Ms. Blackburn gives the reader an intimate look inside the rooms of Alcoholics Anonymous, behind the walls of treatment, and into recovery, the bright side of addiction, where miracles happen. And Beachglass is filled with miracles. It’s one of the most poignant portrayals of recovery that I have ever read, and a remarkable vehicle for those who seek to know more about addiction. It’s a sharing of experience, strength and hope, which resounds with acceptance, strength and wisdom overflowing with raw pain and unconditional love, and with rage and compassion, as memories and dreams collide. It’s written with a tapestry of magical colors that blend into the fabric of life and love, of growth and perseverance, of not just surviving, but thriving. It’s all about letting go and gathering in, it’s about breathing and not breathing.For those who wonder what happens in a treatment center and the months and years thereafter, this book is a true portrait of courage, strength and hope. If you are in recovery, you’ll find your friends here. If you suffer from AIDS you will recognize a care giver’s comfort, compassion and unconditional love. If you are affected by neither you will profoundly understand both better.

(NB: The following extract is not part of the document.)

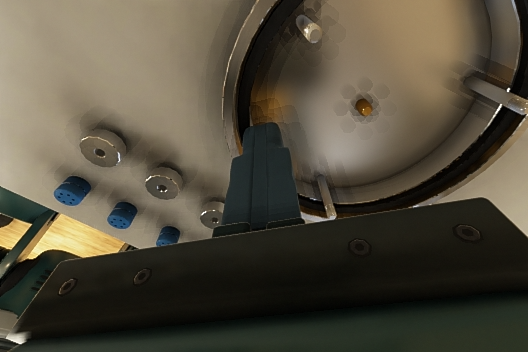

Ms. Blackburn takes the reader on a roller coaster of raw emotions that catches fire and spreads with the winds of change. It will tear at your heart, slit it open and then gently heal it with incredible richness and tenderness. The book becomes its own exquisite piece of beachglass, washed up on the shores of time, with incredibly soft edges. Beachglass is not just for those interested in the subject of addiction, it’s for everyone who loves a powerful story, colorful characters, a believably solid plot and absolutely delicious writing."

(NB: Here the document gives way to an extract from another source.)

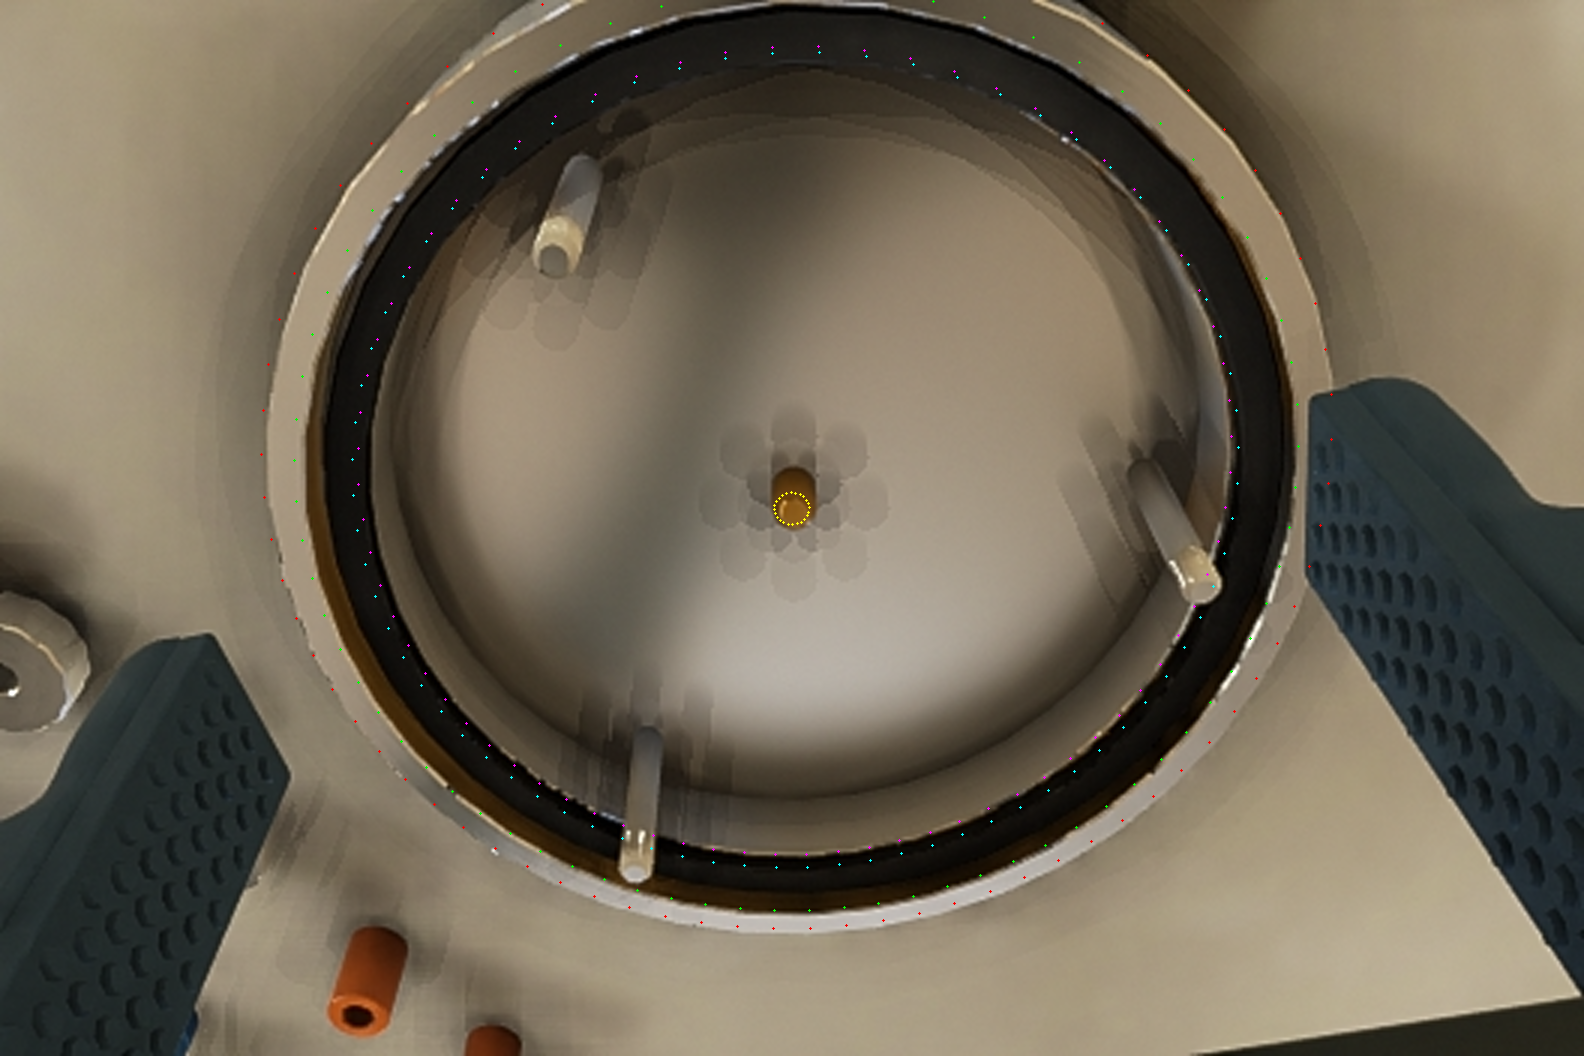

Neil Scott, Producer/Host Recovery Coast to Coast: a nightly 2 hour radio talk show—online at www.recoverycoasttocoast.com and on air in the Puget Sound area on 1590 AM

"Beachglass, each piece uniquely shaped and polished by waves and sand, typically begins as ordinary bottle shards. Delia, an alcoholic 12 years sober, leaves her husband and two-year-old daughter to honor her decade-old promise to Timothy, a dear friend she made in AA, to help him through his last days of fever-spawned headaches and bone ache from pneumonia due to AIDS. Although her journey is only from Seattle to L.A., and husband Simon attempts to smooth her way by taking a sabbatical and relying on grandparents for backup child care, Delia is anguished by separation from her little girl, who speaks toddler-talk to her daily on the phone, as well as by fright when she learns that Timothy's T-cell count is only 50. She fears "silently slipping through a crack somewhere, never to be seen again." Her beloved friend's dying reflects parts of herself that she must give up to accept what he has left her: a few paintings, a wingback chair, his moccasins, and an unbreakable bond. A richly poignant first novel." —Booklist, Whitney Scott         
  
Wendy Blackburn has been a chemical dependency counselor since 1992.  She lives with her family in a small town just outside of Seattle, Washington. This is her first novel.